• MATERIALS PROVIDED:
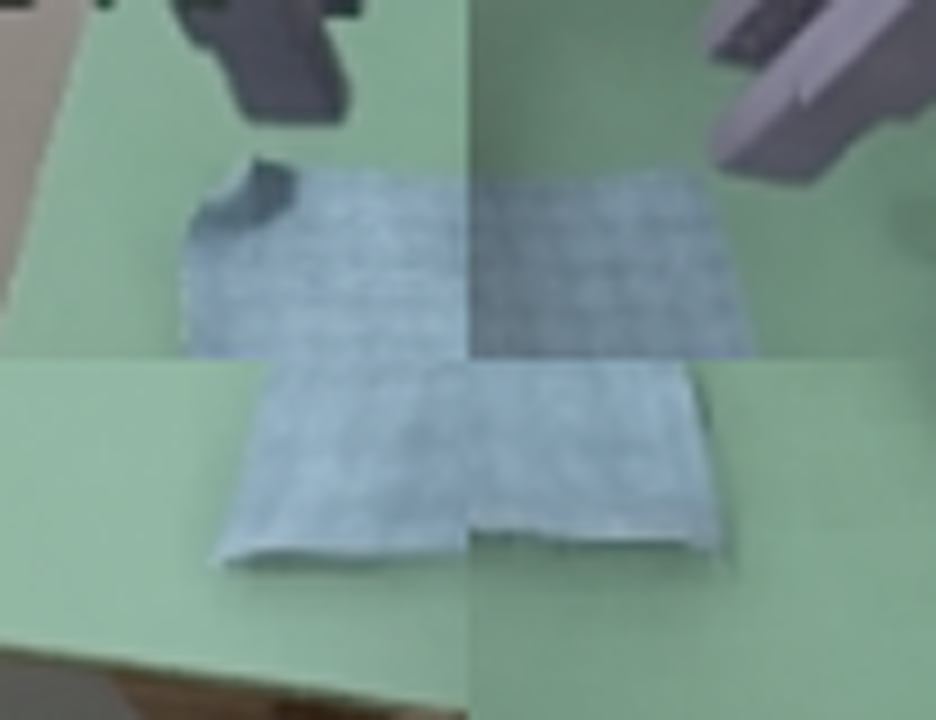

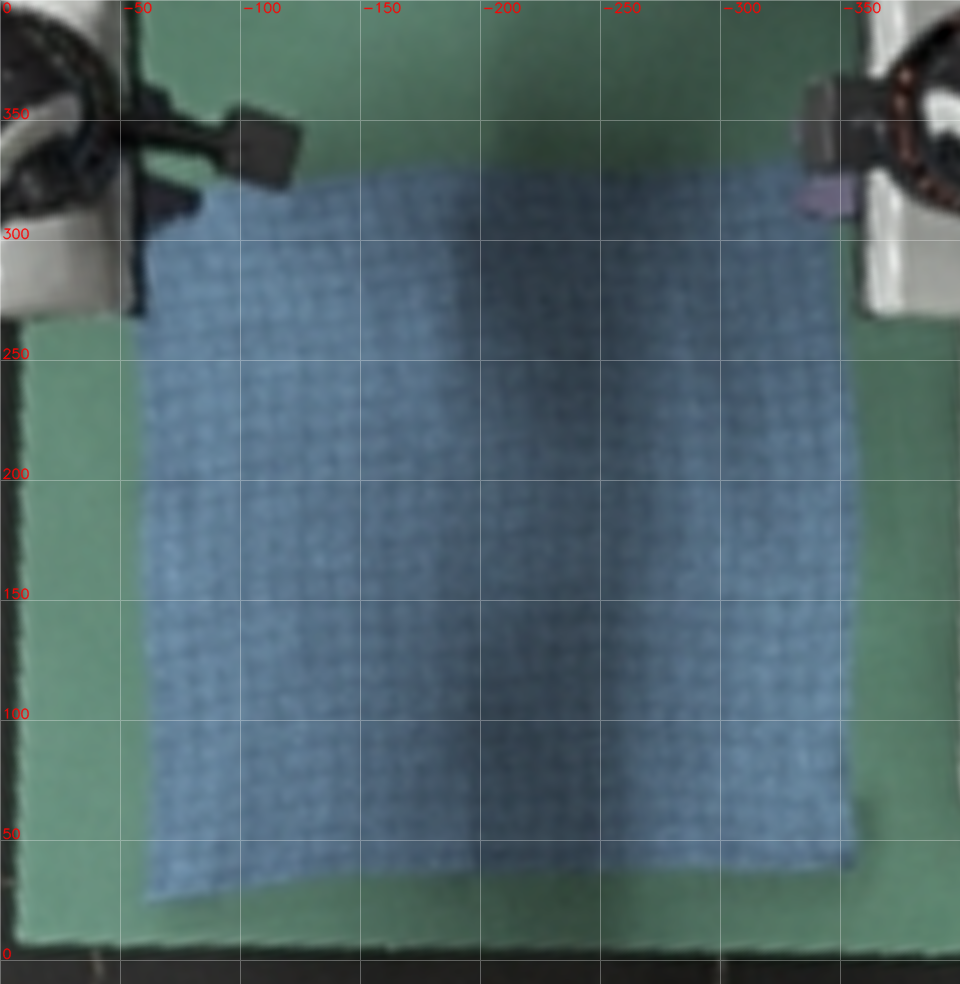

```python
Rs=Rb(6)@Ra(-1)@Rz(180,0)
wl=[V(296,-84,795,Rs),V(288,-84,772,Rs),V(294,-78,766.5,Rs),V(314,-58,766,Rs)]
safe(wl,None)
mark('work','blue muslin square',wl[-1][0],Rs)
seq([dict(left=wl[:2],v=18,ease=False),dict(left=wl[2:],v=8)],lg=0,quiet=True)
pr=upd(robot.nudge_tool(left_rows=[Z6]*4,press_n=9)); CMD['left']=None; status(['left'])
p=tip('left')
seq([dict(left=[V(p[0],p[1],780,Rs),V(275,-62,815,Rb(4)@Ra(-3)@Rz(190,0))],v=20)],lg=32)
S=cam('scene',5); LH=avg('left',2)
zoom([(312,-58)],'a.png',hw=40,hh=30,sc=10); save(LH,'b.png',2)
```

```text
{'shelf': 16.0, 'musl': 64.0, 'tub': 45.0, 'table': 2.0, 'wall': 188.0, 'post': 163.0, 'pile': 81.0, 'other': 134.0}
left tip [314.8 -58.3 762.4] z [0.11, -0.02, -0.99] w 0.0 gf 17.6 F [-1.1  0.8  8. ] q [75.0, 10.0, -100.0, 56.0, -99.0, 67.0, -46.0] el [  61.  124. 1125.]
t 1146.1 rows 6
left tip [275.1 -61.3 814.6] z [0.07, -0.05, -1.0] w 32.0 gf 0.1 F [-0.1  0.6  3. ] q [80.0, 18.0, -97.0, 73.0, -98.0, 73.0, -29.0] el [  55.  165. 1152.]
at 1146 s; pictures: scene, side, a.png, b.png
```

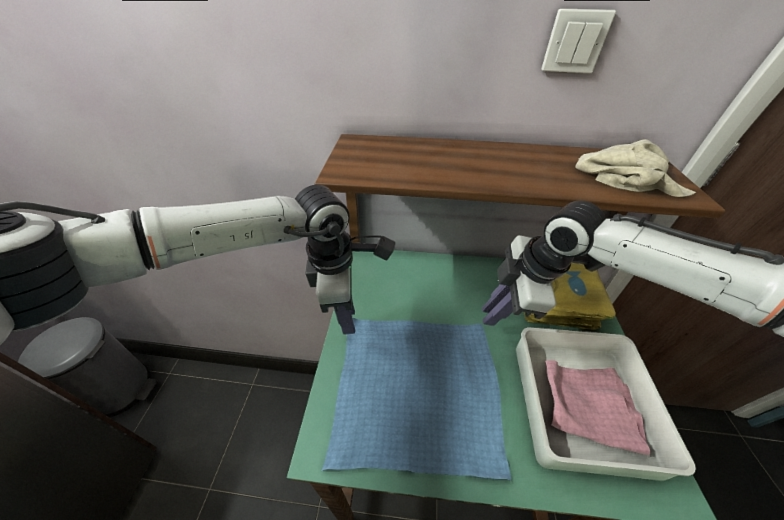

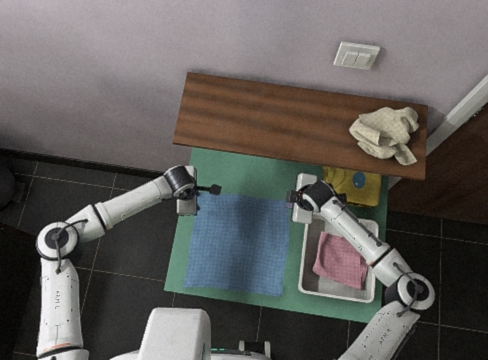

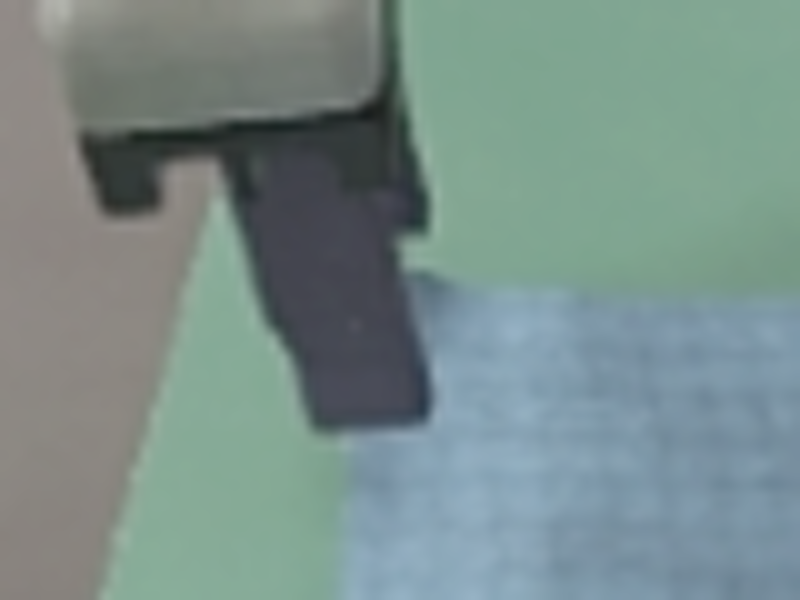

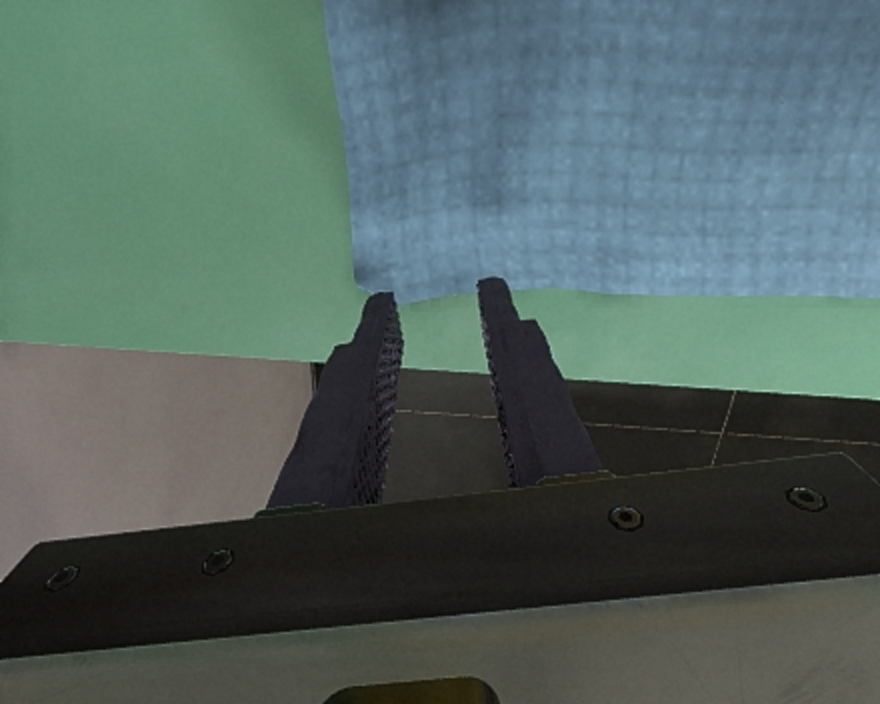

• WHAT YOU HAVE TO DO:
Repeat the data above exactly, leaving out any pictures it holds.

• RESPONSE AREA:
```python
Rs=Rb(6)@Ra(-1)@Rz(180,0)
wl=[V(296,-84,795,Rs),V(288,-84,772,Rs),V(294,-78,766.5,Rs),V(314,-58,766,Rs)]
safe(wl,None)
mark('work','blue muslin square',wl[-1][0],Rs)
seq([dict(left=wl[:2],v=18,ease=False),dict(left=wl[2:],v=8)],lg=0,quiet=True)
pr=upd(robot.nudge_tool(left_rows=[Z6]*4,press_n=9)); CMD['left']=None; status(['left'])
p=tip('left')
seq([dict(left=[V(p[0],p[1],780,Rs),V(275,-62,815,Rb(4)@Ra(-3)@Rz(190,0))],v=20)],lg=32)
S=cam('scene',5); LH=avg('left',2)
zoom([(312,-58)],'a.png',hw=40,hh=30,sc=10); save(LH,'b.png',2)
```

```text
{'shelf': 16.0, 'musl': 64.0, 'tub': 45.0, 'table': 2.0, 'wall': 188.0, 'post': 163.0, 'pile': 81.0, 'other': 134.0}
left tip [314.8 -58.3 762.4] z [0.11, -0.02, -0.99] w 0.0 gf 17.6 F [-1.1  0.8  8. ] q [75.0, 10.0, -100.0, 56.0, -99.0, 67.0, -46.0] el [  61.  124. 1125.]
t 1146.1 rows 6
left tip [275.1 -61.3 814.6] z [0.07, -0.05, -1.0] w 32.0 gf 0.1 F [-0.1  0.6  3. ] q [80.0, 18.0, -97.0, 73.0, -98.0, 73.0, -29.0] el [  55.  165. 1152.]
at 1146 s; pictures: scene, side, a.png, b.png
```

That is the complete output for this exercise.